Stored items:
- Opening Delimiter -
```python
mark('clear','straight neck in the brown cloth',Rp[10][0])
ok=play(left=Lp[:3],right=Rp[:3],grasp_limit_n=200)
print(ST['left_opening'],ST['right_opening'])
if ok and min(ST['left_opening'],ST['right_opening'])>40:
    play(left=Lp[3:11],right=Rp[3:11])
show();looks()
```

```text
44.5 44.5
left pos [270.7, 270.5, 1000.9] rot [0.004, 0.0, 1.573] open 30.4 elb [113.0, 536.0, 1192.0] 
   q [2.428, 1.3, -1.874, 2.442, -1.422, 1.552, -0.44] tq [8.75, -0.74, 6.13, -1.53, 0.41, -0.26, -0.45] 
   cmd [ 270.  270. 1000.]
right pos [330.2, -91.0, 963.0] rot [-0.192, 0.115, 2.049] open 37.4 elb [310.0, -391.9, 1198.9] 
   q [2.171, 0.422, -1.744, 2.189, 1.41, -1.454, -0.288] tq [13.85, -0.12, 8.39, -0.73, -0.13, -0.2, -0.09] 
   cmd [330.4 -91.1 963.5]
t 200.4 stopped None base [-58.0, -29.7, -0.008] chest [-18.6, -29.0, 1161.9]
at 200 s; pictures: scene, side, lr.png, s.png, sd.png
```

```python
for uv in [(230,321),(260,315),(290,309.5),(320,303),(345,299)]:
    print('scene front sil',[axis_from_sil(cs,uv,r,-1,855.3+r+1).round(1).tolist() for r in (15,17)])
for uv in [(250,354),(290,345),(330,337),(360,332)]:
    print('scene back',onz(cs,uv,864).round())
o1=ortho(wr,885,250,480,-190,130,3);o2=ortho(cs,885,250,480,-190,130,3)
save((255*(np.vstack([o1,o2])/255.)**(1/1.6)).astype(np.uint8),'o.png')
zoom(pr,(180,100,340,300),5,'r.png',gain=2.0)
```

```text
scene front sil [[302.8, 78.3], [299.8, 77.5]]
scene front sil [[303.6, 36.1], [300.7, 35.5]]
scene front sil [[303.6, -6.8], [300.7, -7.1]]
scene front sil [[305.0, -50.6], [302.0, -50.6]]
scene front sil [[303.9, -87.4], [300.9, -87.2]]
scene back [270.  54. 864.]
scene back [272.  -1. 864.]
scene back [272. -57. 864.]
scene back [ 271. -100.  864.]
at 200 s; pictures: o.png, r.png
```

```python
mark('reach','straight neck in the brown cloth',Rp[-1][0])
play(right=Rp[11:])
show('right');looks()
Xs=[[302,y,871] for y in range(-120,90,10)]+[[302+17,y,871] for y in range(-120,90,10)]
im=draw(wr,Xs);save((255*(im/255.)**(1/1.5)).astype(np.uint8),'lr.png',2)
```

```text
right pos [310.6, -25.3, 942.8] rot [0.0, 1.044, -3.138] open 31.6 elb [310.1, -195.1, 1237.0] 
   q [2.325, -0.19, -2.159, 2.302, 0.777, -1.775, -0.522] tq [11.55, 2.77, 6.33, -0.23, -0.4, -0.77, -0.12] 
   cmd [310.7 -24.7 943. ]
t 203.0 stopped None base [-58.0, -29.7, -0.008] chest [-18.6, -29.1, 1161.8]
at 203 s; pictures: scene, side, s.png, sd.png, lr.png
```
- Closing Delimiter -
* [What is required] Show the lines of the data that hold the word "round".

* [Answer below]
    print('scene front sil',[axis_from_sil(cs,uv,r,-1,855.3+r+1).round(1).tolist() for r in (15,17)])
    print('scene back',onz(cs,uv,864).round())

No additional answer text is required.